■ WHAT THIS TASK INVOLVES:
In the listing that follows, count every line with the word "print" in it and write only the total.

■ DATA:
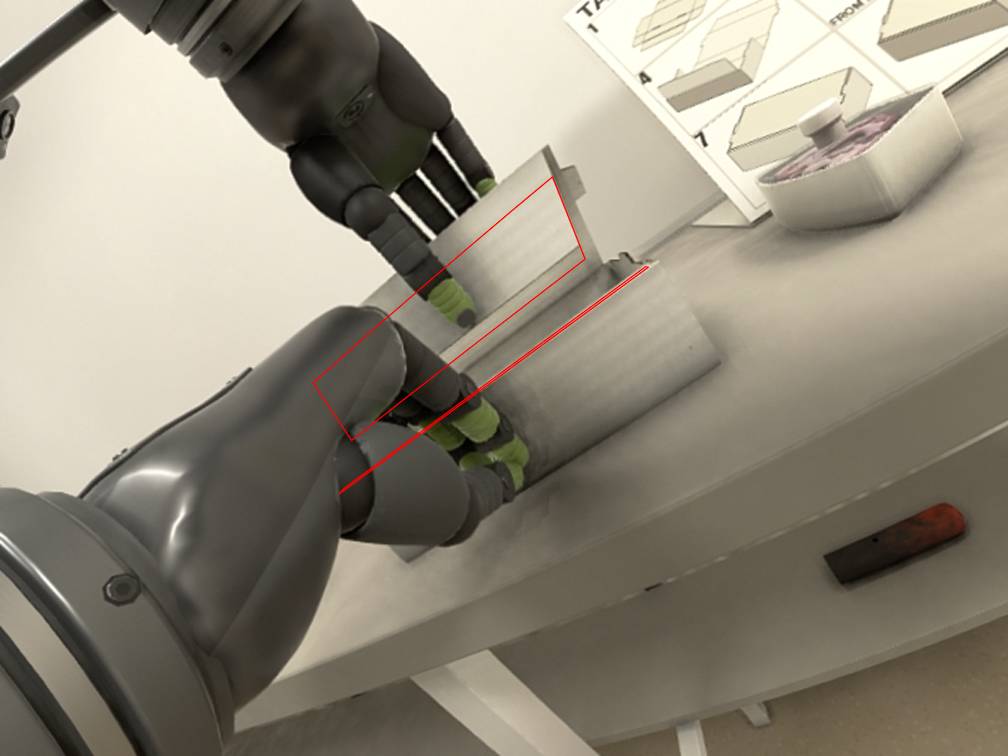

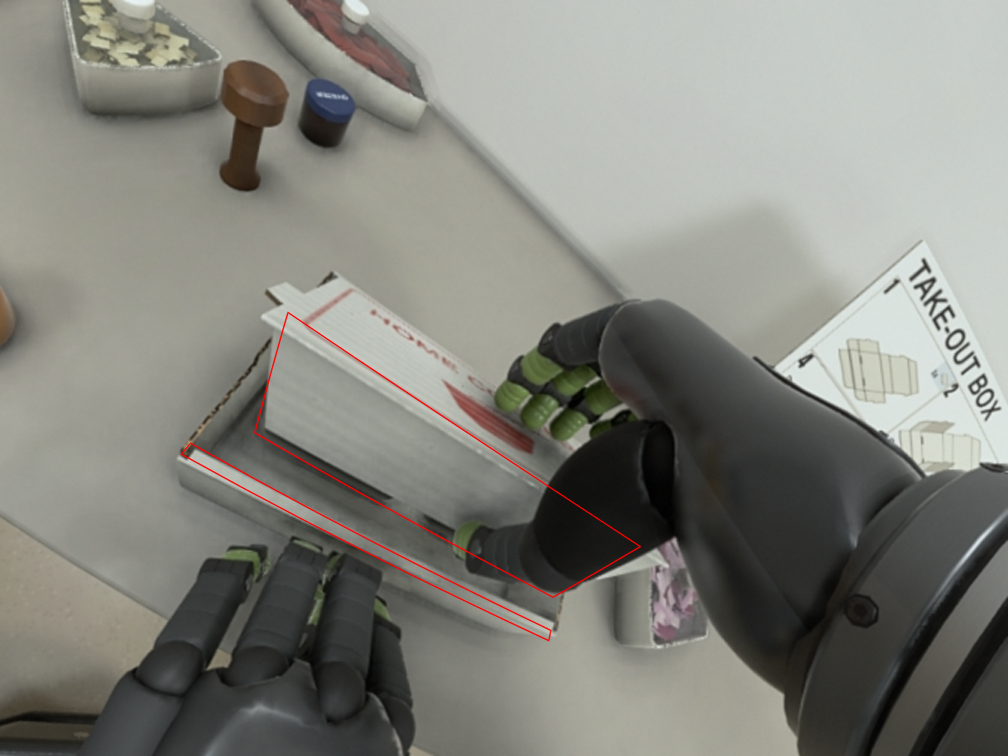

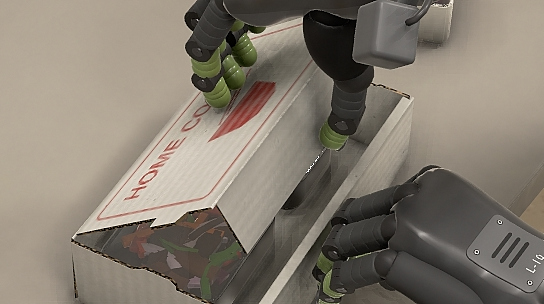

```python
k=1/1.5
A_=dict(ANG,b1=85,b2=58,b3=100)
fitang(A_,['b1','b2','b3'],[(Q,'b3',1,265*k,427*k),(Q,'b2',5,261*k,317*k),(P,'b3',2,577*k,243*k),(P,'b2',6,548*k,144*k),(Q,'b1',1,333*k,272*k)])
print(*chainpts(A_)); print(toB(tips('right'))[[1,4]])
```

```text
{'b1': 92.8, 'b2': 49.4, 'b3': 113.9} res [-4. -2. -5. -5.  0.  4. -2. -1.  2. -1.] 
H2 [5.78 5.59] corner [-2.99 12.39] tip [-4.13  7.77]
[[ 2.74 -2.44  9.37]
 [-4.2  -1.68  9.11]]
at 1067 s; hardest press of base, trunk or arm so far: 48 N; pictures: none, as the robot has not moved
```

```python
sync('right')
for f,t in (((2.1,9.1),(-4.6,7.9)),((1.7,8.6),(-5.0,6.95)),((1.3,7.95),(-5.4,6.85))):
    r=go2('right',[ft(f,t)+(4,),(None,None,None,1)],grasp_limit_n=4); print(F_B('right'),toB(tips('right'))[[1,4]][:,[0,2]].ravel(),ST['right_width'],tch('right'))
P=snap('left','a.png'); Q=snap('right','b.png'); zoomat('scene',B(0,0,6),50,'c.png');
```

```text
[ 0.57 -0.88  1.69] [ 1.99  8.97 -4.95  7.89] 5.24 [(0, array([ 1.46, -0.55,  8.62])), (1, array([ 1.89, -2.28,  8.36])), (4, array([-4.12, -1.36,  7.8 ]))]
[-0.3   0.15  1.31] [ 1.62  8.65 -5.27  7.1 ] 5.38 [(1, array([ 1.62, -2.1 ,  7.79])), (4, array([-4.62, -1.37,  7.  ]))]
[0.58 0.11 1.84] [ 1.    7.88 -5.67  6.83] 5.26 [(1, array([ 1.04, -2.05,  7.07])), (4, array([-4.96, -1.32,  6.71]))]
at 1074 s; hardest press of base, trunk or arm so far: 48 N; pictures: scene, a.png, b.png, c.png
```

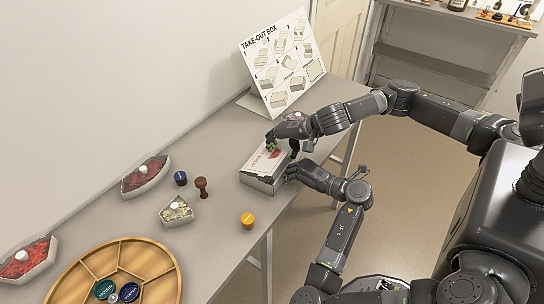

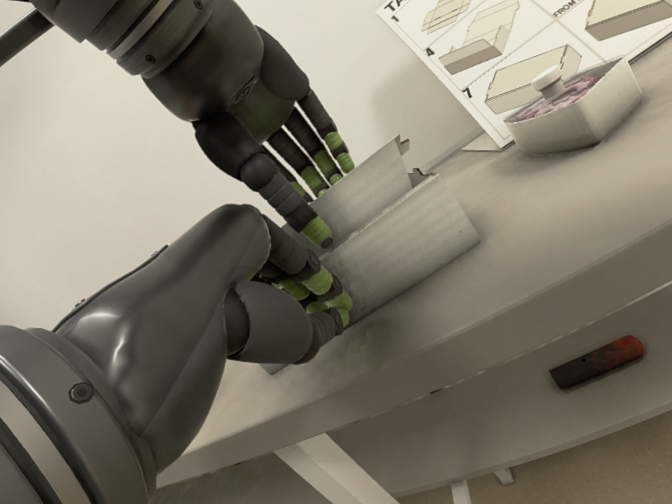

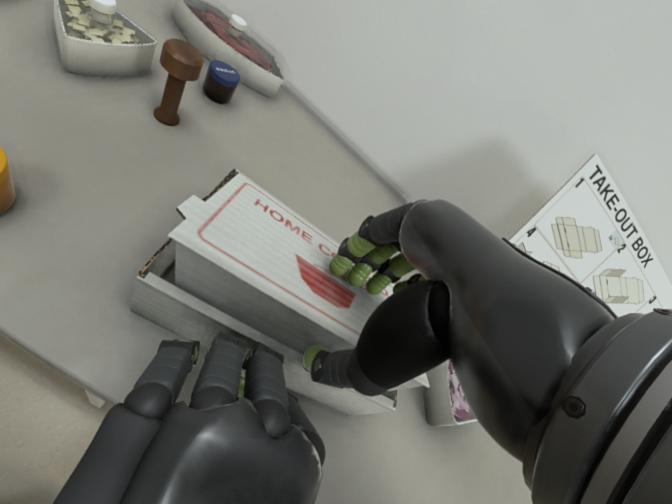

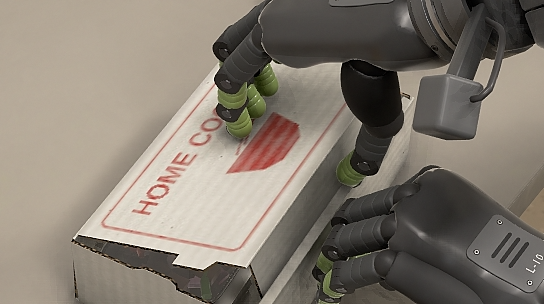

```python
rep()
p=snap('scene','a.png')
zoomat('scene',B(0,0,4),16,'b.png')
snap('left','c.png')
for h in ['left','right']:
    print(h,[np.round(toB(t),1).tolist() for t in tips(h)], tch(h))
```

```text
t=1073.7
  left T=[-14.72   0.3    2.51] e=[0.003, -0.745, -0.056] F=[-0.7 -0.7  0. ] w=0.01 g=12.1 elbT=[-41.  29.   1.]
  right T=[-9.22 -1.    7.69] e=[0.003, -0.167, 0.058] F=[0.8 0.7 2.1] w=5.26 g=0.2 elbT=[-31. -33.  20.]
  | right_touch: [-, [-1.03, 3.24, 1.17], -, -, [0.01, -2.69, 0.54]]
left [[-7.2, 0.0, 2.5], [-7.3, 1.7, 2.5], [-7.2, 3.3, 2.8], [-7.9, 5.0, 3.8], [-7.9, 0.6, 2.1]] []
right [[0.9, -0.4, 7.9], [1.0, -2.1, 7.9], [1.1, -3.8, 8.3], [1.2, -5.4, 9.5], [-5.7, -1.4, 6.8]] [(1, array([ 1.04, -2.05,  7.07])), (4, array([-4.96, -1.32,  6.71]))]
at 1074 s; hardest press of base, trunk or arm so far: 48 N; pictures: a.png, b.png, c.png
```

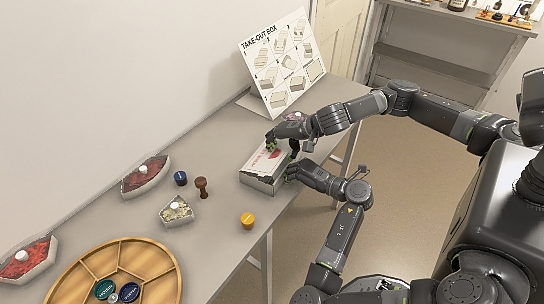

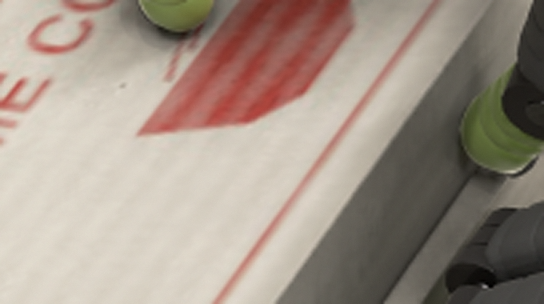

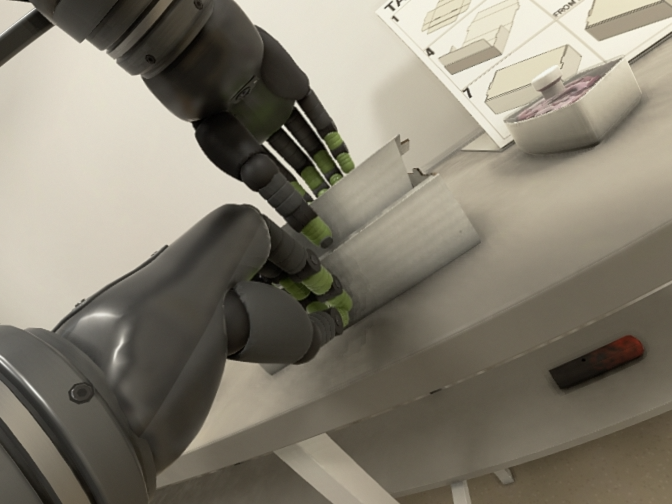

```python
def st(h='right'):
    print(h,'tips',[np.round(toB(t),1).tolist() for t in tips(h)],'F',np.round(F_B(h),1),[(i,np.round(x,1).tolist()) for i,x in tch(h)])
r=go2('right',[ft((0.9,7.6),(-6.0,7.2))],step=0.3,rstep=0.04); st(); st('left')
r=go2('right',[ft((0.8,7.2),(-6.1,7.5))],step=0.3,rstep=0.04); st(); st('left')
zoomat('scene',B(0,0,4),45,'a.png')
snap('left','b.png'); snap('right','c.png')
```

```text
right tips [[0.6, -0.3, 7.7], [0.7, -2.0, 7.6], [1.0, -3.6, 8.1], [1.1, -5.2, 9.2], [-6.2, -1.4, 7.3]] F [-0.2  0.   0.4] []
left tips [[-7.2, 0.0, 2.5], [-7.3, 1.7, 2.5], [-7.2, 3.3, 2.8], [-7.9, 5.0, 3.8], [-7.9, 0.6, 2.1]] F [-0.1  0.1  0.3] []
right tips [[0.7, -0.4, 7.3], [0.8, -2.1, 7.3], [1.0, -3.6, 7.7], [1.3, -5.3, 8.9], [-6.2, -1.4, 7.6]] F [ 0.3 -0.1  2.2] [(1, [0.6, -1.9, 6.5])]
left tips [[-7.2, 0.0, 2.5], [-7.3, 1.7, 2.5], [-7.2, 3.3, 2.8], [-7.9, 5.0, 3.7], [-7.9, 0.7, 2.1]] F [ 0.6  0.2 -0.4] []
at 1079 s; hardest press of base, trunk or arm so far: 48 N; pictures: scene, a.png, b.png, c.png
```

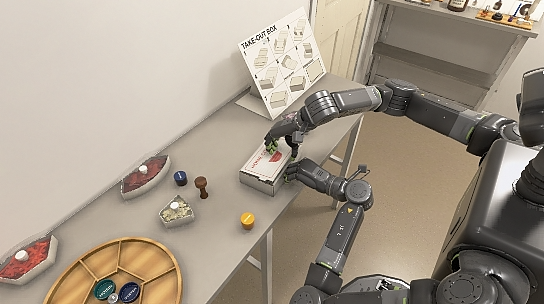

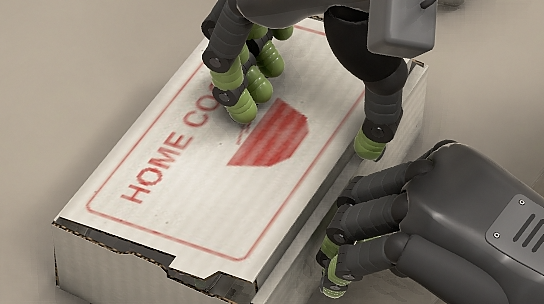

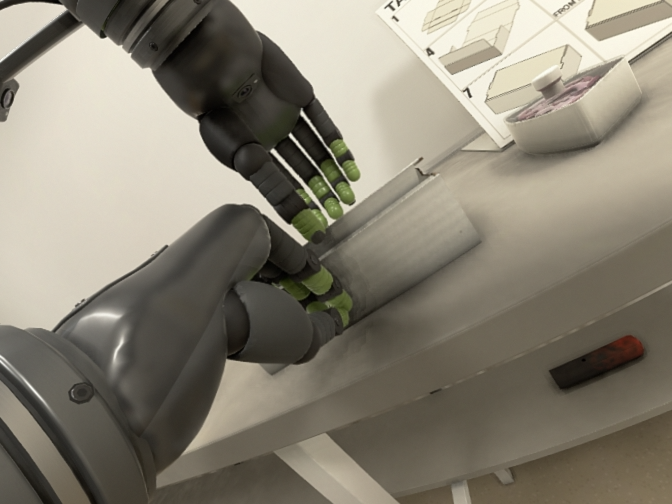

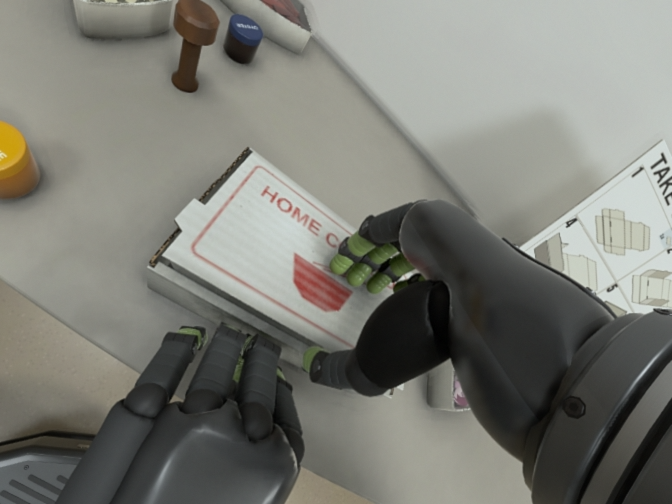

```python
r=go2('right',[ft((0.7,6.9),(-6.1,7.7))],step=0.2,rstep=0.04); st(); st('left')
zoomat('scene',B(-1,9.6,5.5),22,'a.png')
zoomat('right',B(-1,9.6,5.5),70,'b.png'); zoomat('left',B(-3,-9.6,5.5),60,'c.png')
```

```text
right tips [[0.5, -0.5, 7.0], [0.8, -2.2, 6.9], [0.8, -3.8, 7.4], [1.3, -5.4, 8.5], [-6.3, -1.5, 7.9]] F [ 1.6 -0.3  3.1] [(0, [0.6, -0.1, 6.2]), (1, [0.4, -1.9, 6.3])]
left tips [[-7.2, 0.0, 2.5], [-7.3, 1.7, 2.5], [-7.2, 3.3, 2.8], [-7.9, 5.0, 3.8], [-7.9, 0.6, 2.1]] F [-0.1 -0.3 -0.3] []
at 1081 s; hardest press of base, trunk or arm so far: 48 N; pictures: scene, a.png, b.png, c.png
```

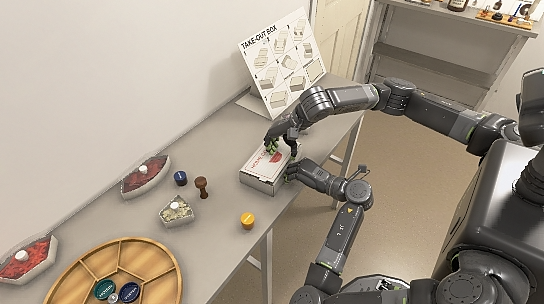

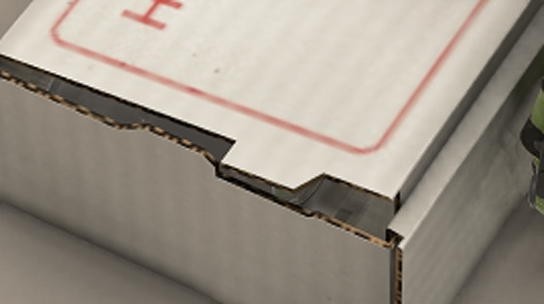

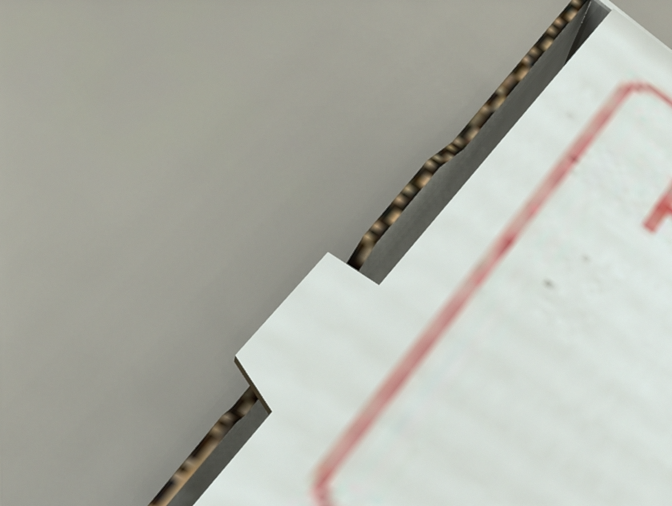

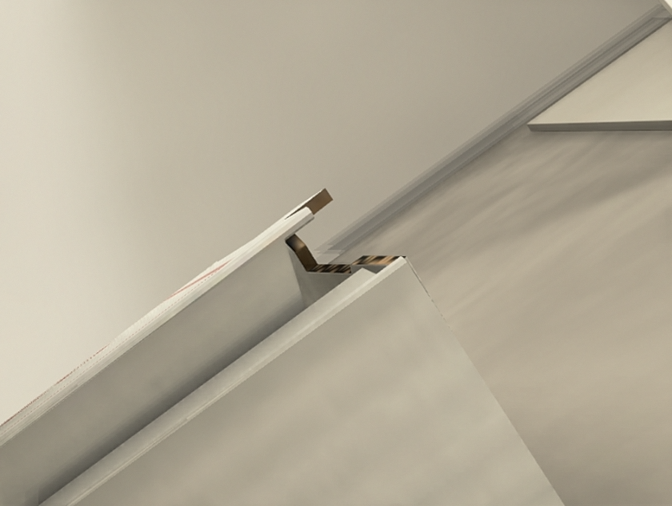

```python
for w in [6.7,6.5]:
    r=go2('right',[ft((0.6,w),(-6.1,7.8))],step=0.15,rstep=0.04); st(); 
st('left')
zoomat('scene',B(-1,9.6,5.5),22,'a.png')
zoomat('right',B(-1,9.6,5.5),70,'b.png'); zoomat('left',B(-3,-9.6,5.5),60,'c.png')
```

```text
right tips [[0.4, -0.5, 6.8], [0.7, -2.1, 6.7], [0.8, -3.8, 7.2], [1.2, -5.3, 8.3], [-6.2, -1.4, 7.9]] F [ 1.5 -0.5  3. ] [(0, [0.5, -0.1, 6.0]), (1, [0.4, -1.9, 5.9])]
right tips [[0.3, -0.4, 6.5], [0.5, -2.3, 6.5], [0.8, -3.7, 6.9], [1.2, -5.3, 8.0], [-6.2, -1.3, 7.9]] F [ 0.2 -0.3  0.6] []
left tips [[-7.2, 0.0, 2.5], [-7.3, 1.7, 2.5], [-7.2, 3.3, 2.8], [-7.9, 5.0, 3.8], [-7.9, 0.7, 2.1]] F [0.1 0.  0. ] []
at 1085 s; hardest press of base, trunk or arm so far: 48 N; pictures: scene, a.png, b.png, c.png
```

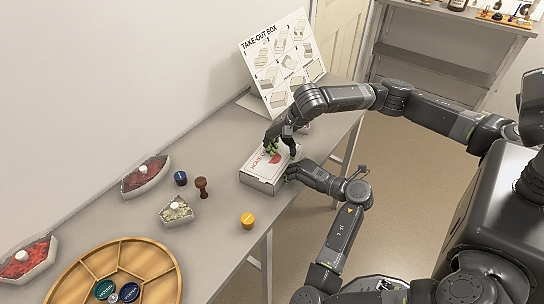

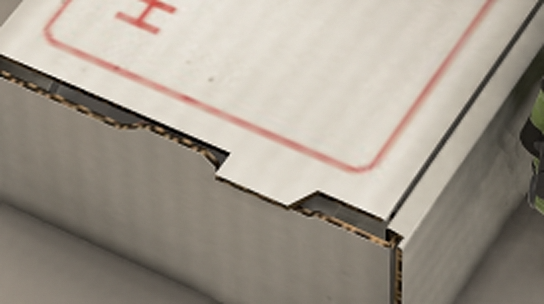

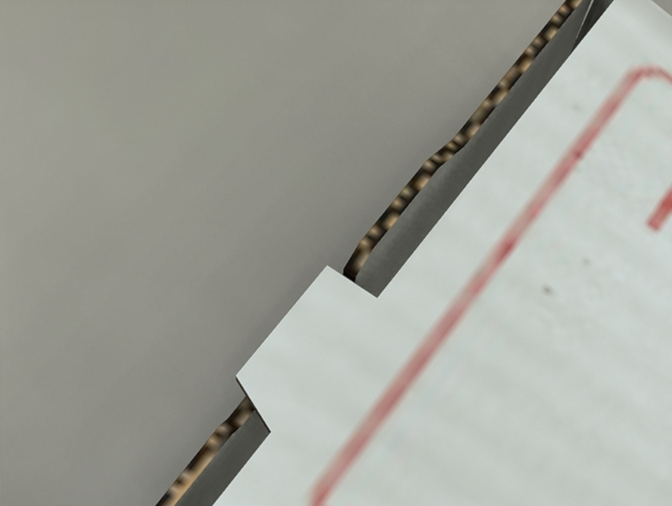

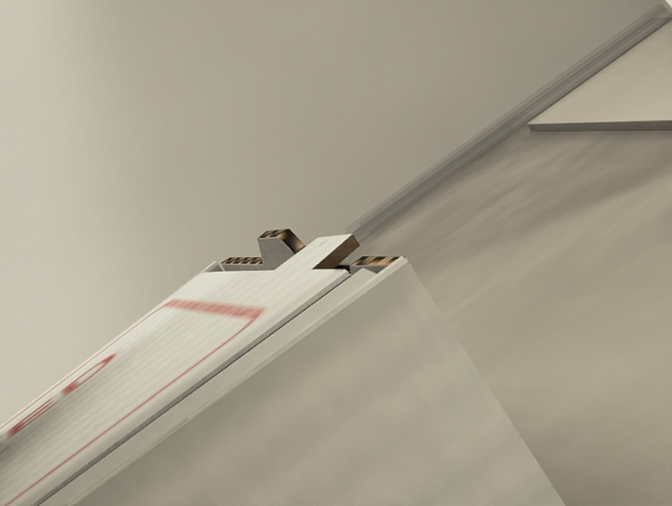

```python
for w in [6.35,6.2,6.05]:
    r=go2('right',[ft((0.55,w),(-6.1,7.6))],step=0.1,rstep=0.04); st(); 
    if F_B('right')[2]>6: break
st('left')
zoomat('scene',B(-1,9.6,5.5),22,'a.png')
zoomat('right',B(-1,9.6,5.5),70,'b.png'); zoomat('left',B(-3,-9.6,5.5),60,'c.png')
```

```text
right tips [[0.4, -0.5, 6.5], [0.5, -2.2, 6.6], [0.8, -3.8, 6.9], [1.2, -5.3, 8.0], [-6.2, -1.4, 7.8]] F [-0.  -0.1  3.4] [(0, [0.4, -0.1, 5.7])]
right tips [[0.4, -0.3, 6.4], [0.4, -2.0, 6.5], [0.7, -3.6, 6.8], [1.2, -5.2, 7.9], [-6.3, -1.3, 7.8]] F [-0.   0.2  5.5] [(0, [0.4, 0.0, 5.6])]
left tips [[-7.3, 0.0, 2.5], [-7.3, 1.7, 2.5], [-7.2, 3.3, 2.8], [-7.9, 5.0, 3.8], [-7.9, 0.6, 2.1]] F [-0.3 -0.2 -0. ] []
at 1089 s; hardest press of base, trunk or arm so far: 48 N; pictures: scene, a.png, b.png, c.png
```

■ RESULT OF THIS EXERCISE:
4